Durante las últimas semanas -en las que ‘el bicho’ nos ha tenido más pendientes de las pantallas que cuando Tejero fue trending topic en el Congreso (Millennials, echad mano de la wiki)-, hemos tenido la oportunidad de disfrutar, aprender y actualizarnos en un sinfín de webinars.

Gracias a todas estas formaciones online hemos adquirido una gran cantidad de información que debemos clasificar y procesar para valorar realmente la que se nos viene encima, definiendo una estrategia acorde a nuestras conclusiones sobre lo aprendido. Huelga decir que el impacto del COVID-19 ha acelerado un sinfín de procesos de desarrollo que hasta ahora estaban en el ideario de todo gestor, pero para los que jamás encontrábamos el momento -y sobre todo el tiempo- adecuado.

Y cuando nos ponemos a diseñar los planes de la empresa para los próximos cuatro o cinco años, nos emborrachamos de términos como estrategia, valor añadido, especialización, desarrollo, innovación, orientación al cliente… conceptos todos ellos que cautivan al universo profesional. Sin embargo, existe un ingrediente especial y diferencial que nos cuesta mucho encontrar en nuestro mercado, en nuestro sector, en nuestra sociedad, y en la vida en general. Es un ingrediente que tampoco se puede importar, pero que una vez más, como todo lo bueno y lo que tiene valor, surge de las personas.

Me refiero a la transparencia. Una palabra que usamos con regularidad y despreocupado énfasis, pero que rara vez sale apenas de su rimbombante envoltorio. La transparencia se empareja frecuentemente con los valores y la RSC a nivel empresarial, pero casi nunca se tiene en cuenta a la hora de definir la estrategia de las empresas.

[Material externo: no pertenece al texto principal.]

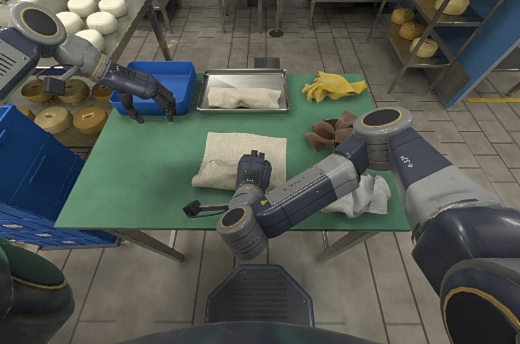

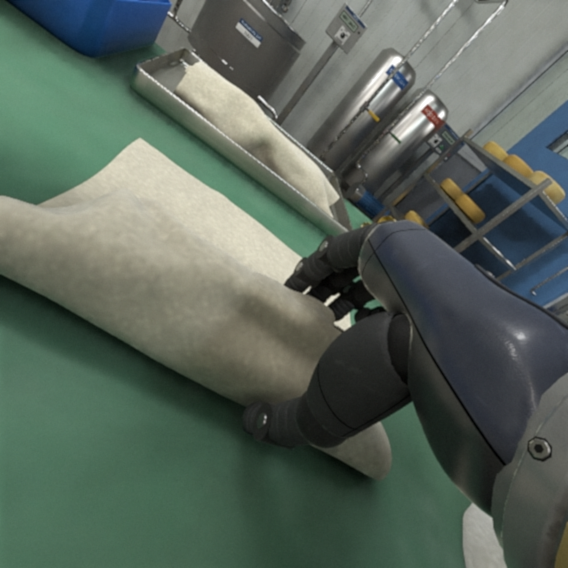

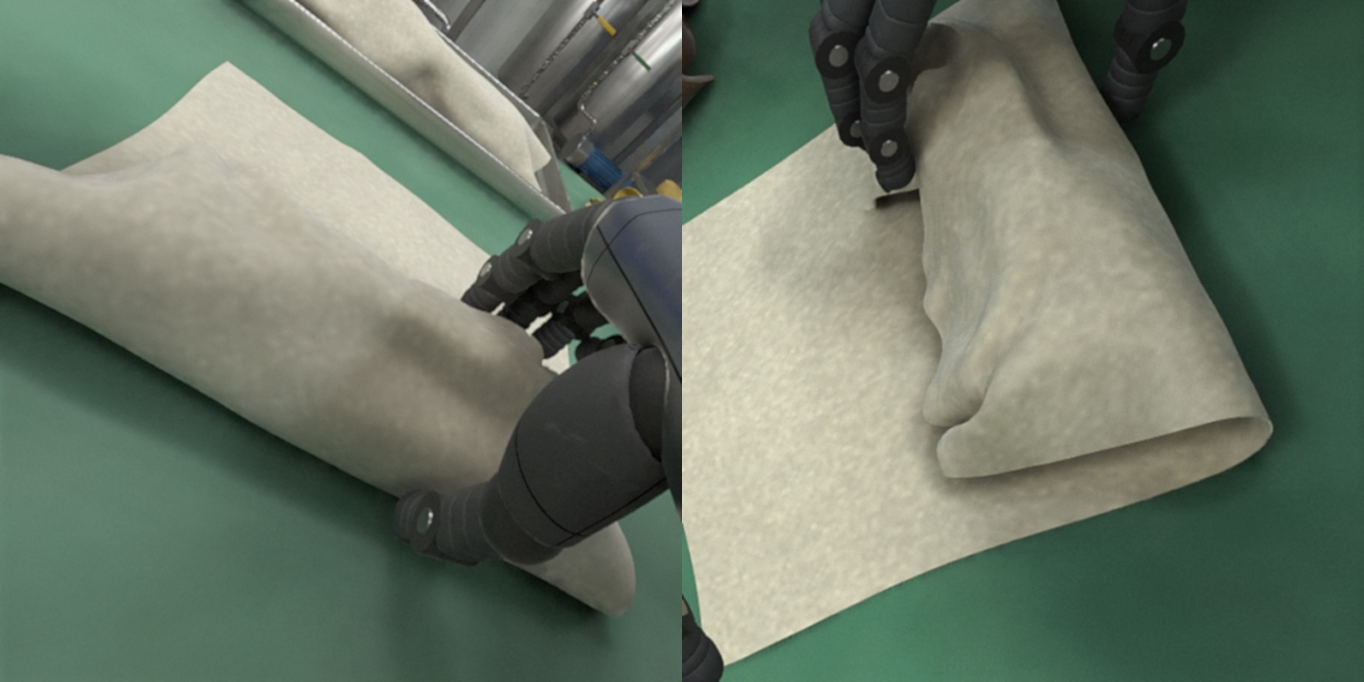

La transparencia no debe ser un término romántico con el que simplemente nos llenemos la boca dentro de nuestro ideario o argumentario. Debemos trabajar desde la base, de manera transversal a la organización, y apoyados en un plan de acciones concretas que se integre con la estrategia global de la empresa.

La transparencia tiene que ir más allá de una mención en la web o una campaña de marketing: es un fino manto que cubre las pequeñas acciones diarias que se convierten en cultura empresarial. Y que muestra los valores de cada organización sin que tengamos que darle bombo, platillo, trompeta y acordeón a través de un sinfín de herramientas de comunicación, que dicho sea de paso, se nos caen de los bolsillos (aquí también hay contenido para escribir algún otro artículo, pergamino, enciclopedia o toda una secuela de Star Wars).

Volviendo al tema en cuestión, la comunicación es fundamental a la hora de transmitir transparencia con todos los agentes relacionados con la actividad -compañeros, clientes, proveedores, administraciones…-, ya que por definición significa honestidad con otros y con uno mismo. Significa ser claro y congruente, sin dejar resquicio a las ambigüedades tan comunes en nuestro entorno.

Debemos dejar atrás de una vez por todas esa obsoleta cultura empresarial en la que la pérdida de los demás es nuestra ganancia, en la que se compite desde la opacidad y las medias verdades. A día de hoy, esa retrógrada forma de hacer negocios no solo no es admisible, sino que revuelve el estómago.

La transparencia ya no es una opción, sino una obligación. Las nuevas tecnologías la facilitan, las nuevas generaciones la demandan a gritos, la nueva sociedad avanza año a año hacia ese objetivo… Y aunque haya vestigios que todavía se resisten a este empuje, figuras que sacan rédito del engaño o de la desinformación, pronto verán mermadas sus defensas por la fuerza de la ética y la presión social.

En definitiva, la transparencia no solo es imperativa éticamente hablando: como empresa, puede traernos también muchos beneficios en forma de confianza y credibilidad del mercado; puede atraer talento y reducir la rotación consiguiendo una mayor alineación y compromiso con la empresa, pero sobre todo puede traer –y traerá– sentido común, empatía y moralidad a un escenario que necesita más que nunca de estos valores.

Estamos ante una nueva realidad, aprovechémosla.